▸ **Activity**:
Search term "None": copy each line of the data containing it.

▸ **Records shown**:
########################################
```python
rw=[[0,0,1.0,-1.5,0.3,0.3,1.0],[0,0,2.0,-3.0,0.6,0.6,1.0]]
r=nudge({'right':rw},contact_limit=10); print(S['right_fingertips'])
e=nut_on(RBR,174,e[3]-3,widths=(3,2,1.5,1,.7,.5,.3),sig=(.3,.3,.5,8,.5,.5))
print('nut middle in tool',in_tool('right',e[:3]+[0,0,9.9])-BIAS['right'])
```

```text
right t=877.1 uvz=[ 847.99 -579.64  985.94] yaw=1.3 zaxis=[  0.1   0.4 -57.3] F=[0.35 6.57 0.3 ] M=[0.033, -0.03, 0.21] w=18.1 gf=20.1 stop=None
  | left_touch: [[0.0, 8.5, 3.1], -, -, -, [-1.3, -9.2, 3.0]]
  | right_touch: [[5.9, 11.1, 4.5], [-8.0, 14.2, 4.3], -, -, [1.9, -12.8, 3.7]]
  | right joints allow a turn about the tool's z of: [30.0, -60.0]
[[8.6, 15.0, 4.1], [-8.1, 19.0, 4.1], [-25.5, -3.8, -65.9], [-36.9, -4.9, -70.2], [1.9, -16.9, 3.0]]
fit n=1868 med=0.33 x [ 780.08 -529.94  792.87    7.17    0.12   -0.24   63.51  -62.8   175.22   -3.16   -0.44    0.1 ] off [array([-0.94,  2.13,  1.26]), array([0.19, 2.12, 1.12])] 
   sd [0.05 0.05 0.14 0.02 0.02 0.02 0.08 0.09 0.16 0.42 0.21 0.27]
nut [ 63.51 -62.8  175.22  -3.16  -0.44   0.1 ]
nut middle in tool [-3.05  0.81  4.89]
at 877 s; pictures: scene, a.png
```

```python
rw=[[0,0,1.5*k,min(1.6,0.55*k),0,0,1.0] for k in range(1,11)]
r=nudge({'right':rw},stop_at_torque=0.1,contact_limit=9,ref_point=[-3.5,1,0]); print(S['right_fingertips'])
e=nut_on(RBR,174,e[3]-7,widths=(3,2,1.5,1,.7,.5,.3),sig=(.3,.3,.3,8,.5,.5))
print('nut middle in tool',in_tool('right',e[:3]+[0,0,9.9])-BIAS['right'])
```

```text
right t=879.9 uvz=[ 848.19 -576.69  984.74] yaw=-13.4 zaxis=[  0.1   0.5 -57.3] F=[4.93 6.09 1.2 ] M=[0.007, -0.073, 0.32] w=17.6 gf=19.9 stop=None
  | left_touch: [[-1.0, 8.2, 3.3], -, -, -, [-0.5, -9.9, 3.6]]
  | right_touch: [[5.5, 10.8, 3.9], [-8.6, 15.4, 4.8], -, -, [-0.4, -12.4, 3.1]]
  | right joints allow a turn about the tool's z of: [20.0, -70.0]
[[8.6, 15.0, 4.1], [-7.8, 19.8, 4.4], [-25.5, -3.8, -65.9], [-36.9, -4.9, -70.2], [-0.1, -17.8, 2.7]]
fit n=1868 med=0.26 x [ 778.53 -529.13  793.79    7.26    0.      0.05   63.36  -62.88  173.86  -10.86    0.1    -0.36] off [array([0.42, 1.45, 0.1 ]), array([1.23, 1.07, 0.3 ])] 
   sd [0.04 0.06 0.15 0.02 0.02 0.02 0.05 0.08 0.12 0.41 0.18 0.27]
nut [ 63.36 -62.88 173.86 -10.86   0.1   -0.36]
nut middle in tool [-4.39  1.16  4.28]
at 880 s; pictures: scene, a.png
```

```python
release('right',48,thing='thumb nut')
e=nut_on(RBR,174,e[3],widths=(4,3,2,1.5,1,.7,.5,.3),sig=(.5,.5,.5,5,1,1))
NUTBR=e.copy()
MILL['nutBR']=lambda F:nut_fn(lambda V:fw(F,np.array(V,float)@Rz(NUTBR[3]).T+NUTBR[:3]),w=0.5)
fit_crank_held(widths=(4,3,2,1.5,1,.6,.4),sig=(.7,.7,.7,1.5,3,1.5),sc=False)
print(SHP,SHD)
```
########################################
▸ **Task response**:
right t=877.1 uvz=[ 847.99 -579.64  985.94] yaw=1.3 zaxis=[  0.1   0.4 -57.3] F=[0.35 6.57 0.3 ] M=[0.033, -0.03, 0.21] w=18.1 gf=20.1 stop=None
right t=879.9 uvz=[ 848.19 -576.69  984.74] yaw=-13.4 zaxis=[  0.1   0.5 -57.3] F=[4.93 6.09 1.2 ] M=[0.007, -0.073, 0.32] w=17.6 gf=19.9 stop=None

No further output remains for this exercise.